Le Président français, comme les autres chefs d'État ou de gouvernement, n'ont qu'un rôle d'influence dans le cadre de discussions. Le Parlement européen vote les lois, mais c'est une assemblée où aucun parti ne dispose de la majorité, sachant que dans le parti le plus important, le PPE, la France ne disposera que de 20 sièges sur 213, et que le parti réunissant les socialistes français n'est pas le PPE mais le S&D (190 sièges, dont 13 députés représentant la France), à la différence de la CDU, parti d'Angela Merkel dont les représentants siègent au PPE (34 sièges). L'élection de dimanche ne provoquera aucun changement dans la répartition des pouvoirs à l'Assemblée, sauf que la France a perdu 9 sièges sur 29 au PPE, et y verra donc son influence diminuer… Quant à la Commission, elle a des pouvoirs importants, mais des compétences limitées comme nous l'avons indiqué. Mais elle applique les traités, et il ne sert à rien de lui demander de « se retirer » sur certains sujets dès lors qu'ils font partie de sa compétence. Il est très difficile pour le Président de rappeler ces notions qui ne font qu'expliciter sa relative impuissance à peser sur la politique européenne décidée par un Parlement où les socialistes sont en minorité. Il n'empêche que les gouvernements n'ont jamais cru devoir rendre compréhensible pour les Français l'illisible construction européenne, non plus que le caractère restreint du spectre de la compétence de ses institutions. Et pourtant cette explication devrait permettre d'éviter que l'Europe ne devienne le bouc émissaire des propres insuffisances et impuissances des États membres dans la modération de leurs dépenses publiques. Les gouvernements des États membres doivent expliquer comment conserver l'euro s'il n'est pas possible de progresser en ce sens. En avons-nous entendu parler sérieusement en France autrement qu'à l'occasion d'une prévision fort peu crédible de dépenses publiques au niveau de 53% du PIB en 2017, taux qui sera encore très supérieur à celui de la moyenne de l'OCDE, qui en 2011 était 6,5 points en dessous ? Ces gouvernements paient le prix de leur silence.
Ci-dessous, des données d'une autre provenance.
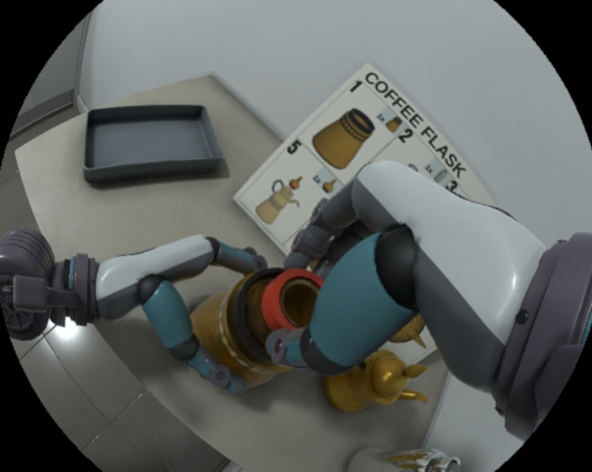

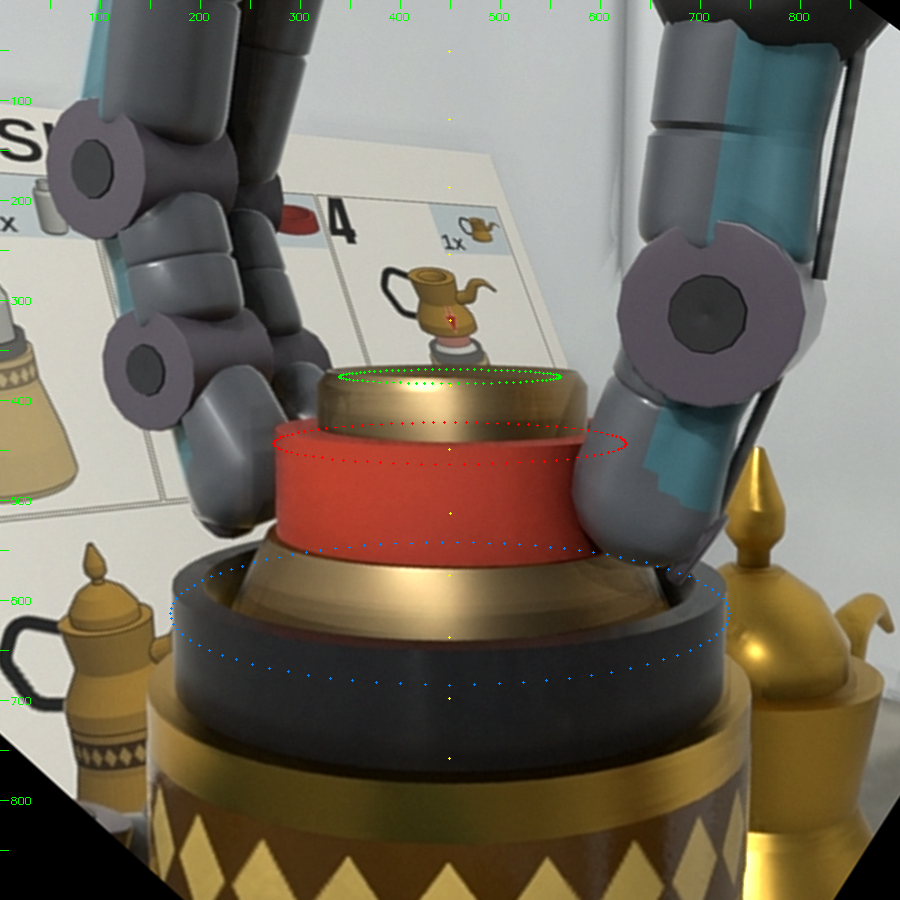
Ce n'est donc pas au niveau de l'Europe que le Président pourra tenir compte, comme il l'a promis, des enseignements du vote de dimanche. Mais ce n'est pas non plus au niveau de la France : le Président a indiqué vouloir garder le cap tracé à son Premier ministre. On ne peut pas le lui reprocher, car il lui faut faire preuve de constance. Le malheur est cependant que les mesures prises pour suivre ce cap sont insuffisantes ou se contredisent trop souvent. En finir avec l'austérité, croit-on comprendre, mais comment, et avec quelle cohérence par rapport aux engagements pris sur le coup d'arrêt aux déficits ? Nous n'avons toujours pas reçu d'éclaircissements. Illisible Europe, illisible France, écartelée par toutes les tendances de ses différents partis et ses engagements incompatibles. La tâche du Président est de dissiper le brouillard.

Dernière minute

La conférence de presse de François Hollande ayant suivi la réunion des chefs d'État du 27 mai à Bruxelles ne lève pas les ambiguïtés. Certes on entend le chef de l'État reprendre les mêmes thèmes et priorités pour l'Europe que ceux évoqués lors de l'allocution de la veille : croissance, emploi, investissement, transition énergétique etc…, mais l'accent est mis à la fin de la conférence de presse sur le travail de réformes qui doit être réalisé en France, et là il n'est plus question pour le Président de répondre à la question d'une journaliste s'étonnant de ne plus entendre évoquer la fin de l'austérité, ce que beaucoup avait cru retenir de l'allocution de la veille. Le Président évoque au contraire la nécessité de réduire les intenables déficits, et reconnaît que la France a bénéficié de « délais et assouplissements », voulant clairement dire qu'ils appartiennent au passé. La France doit donc conduire ses réformes pour elle-même, et le Président n'est pas venu à Bruxelles plaider pour obtenir des aménagements…ou en tout cas il ne paraît pas en avoir obtenu. D'où ce renvoi à la responsabilité de la France, qui va sonner désagréablement aux oreilles de la majorité parlementaire, d'autant que sur l'épineuse question du choix du nouveau président de la Commission, François Hollande semble s'être rallié –volens nolens – à la candidature du luxembourgeois Jean-Claude Juncker, qui n'est précisément pas favorable au laxisme budgétaire ni apprécié par les socialistes français.